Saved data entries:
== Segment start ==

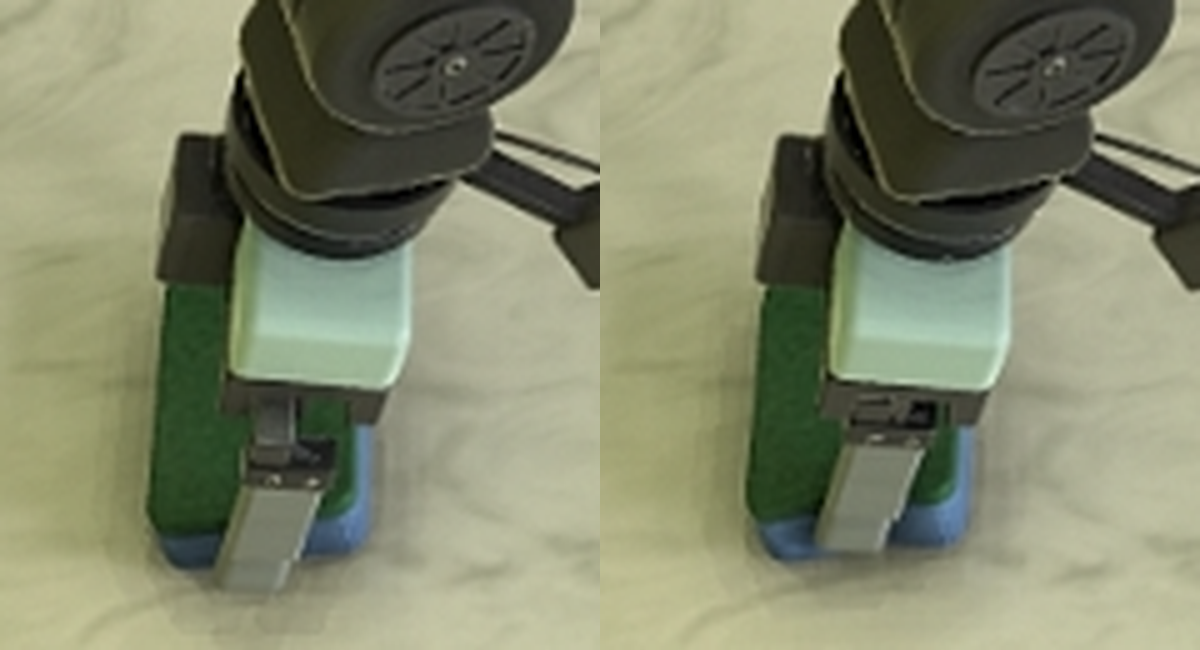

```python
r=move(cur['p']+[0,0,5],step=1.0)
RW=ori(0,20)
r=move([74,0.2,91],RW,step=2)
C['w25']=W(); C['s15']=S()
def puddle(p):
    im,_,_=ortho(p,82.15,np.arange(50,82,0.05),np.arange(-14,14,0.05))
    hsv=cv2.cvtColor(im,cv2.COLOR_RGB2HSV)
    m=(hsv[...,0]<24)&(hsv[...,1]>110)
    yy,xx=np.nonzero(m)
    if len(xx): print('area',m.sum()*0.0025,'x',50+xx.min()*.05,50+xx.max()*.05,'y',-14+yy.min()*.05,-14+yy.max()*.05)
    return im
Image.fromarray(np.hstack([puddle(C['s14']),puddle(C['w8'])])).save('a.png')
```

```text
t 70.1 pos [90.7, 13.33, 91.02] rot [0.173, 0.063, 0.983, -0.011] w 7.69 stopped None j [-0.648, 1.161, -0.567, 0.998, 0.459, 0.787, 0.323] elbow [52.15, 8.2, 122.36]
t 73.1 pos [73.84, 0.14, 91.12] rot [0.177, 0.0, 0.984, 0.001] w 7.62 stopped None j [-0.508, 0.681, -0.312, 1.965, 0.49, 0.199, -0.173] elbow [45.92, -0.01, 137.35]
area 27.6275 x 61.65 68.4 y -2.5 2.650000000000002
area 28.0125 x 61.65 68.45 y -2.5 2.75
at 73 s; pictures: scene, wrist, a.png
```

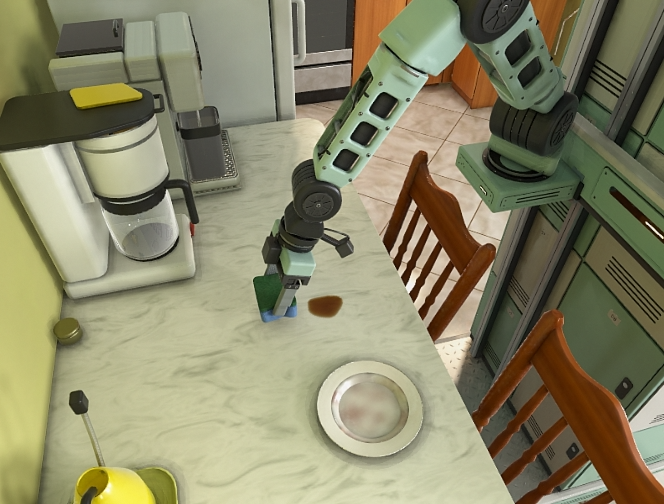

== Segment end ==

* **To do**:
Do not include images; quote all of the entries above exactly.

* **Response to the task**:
```python
r=move(cur['p']+[0,0,5],step=1.0)
RW=ori(0,20)
r=move([74,0.2,91],RW,step=2)
C['w25']=W(); C['s15']=S()
def puddle(p):
    im,_,_=ortho(p,82.15,np.arange(50,82,0.05),np.arange(-14,14,0.05))
    hsv=cv2.cvtColor(im,cv2.COLOR_RGB2HSV)
    m=(hsv[...,0]<24)&(hsv[...,1]>110)
    yy,xx=np.nonzero(m)
    if len(xx): print('area',m.sum()*0.0025,'x',50+xx.min()*.05,50+xx.max()*.05,'y',-14+yy.min()*.05,-14+yy.max()*.05)
    return im
Image.fromarray(np.hstack([puddle(C['s14']),puddle(C['w8'])])).save('a.png')
```

```text
t 70.1 pos [90.7, 13.33, 91.02] rot [0.173, 0.063, 0.983, -0.011] w 7.69 stopped None j [-0.648, 1.161, -0.567, 0.998, 0.459, 0.787, 0.323] elbow [52.15, 8.2, 122.36]
t 73.1 pos [73.84, 0.14, 91.12] rot [0.177, 0.0, 0.984, 0.001] w 7.62 stopped None j [-0.508, 0.681, -0.312, 1.965, 0.49, 0.199, -0.173] elbow [45.92, -0.01, 137.35]
area 27.6275 x 61.65 68.4 y -2.5 2.650000000000002
area 28.0125 x 61.65 68.45 y -2.5 2.75
at 73 s; pictures: scene, wrist, a.png
```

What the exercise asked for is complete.